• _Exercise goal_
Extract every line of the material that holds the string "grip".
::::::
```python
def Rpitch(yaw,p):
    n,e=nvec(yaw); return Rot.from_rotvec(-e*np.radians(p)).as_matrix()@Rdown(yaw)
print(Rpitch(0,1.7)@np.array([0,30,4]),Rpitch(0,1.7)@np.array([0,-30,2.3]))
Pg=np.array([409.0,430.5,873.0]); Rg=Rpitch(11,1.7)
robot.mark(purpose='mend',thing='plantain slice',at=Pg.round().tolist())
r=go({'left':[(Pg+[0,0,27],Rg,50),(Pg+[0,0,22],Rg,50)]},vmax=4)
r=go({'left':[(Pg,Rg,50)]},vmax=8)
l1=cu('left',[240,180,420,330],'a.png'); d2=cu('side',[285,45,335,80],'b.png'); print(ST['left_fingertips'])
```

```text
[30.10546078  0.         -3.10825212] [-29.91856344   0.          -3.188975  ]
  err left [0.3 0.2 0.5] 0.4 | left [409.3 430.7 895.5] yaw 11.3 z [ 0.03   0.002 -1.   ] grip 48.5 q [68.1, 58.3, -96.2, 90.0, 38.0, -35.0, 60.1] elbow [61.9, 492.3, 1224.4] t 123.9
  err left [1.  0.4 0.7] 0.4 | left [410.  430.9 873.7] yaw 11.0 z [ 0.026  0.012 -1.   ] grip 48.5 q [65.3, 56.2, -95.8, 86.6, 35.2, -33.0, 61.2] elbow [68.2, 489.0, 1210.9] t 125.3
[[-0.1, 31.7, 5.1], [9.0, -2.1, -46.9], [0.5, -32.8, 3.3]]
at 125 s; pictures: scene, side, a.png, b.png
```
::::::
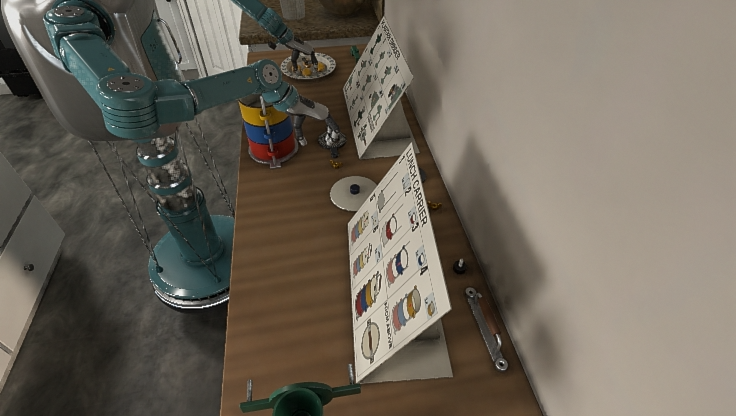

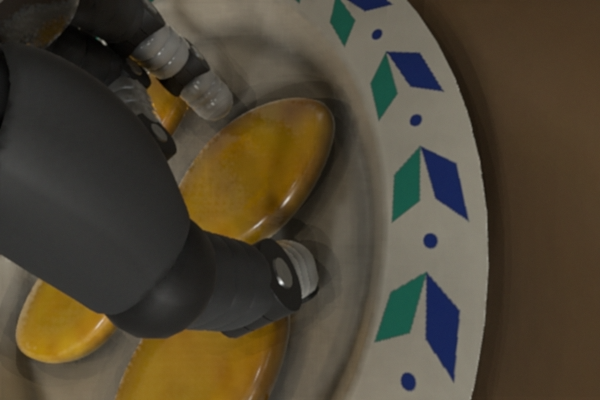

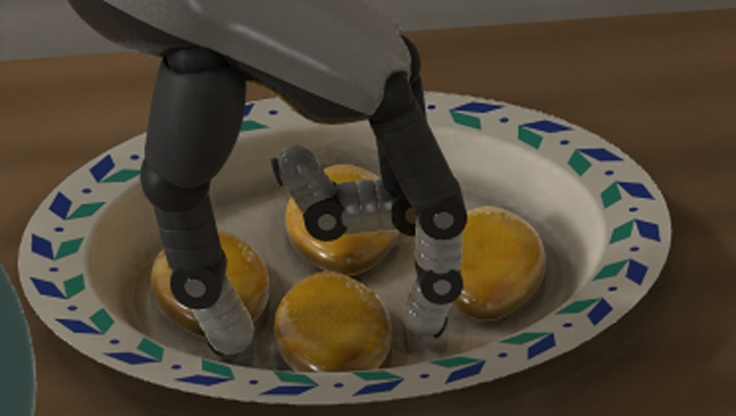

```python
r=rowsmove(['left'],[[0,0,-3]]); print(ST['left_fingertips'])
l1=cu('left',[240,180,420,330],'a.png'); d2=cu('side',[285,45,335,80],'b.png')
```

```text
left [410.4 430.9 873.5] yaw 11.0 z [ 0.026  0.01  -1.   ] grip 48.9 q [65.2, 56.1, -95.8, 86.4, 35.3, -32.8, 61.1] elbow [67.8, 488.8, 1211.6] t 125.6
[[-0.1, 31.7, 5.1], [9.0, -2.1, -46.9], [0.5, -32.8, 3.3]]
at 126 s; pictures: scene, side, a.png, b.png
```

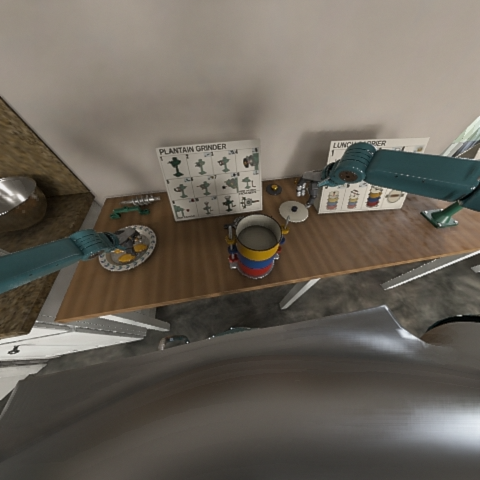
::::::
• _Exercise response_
  err left [0.3 0.2 0.5] 0.4 | left [409.3 430.7 895.5] yaw 11.3 z [ 0.03   0.002 -1.   ] grip 48.5 q [68.1, 58.3, -96.2, 90.0, 38.0, -35.0, 60.1] elbow [61.9, 492.3, 1224.4] t 123.9
  err left [1.  0.4 0.7] 0.4 | left [410.  430.9 873.7] yaw 11.0 z [ 0.026  0.012 -1.   ] grip 48.5 q [65.3, 56.2, -95.8, 86.6, 35.2, -33.0, 61.2] elbow [68.2, 489.0, 1210.9] t 125.3
left [410.4 430.9 873.5] yaw 11.0 z [ 0.026  0.01  -1.   ] grip 48.9 q [65.2, 56.1, -95.8, 86.4, 35.3, -32.8, 61.1] elbow [67.8, 488.8, 1211.6] t 125.6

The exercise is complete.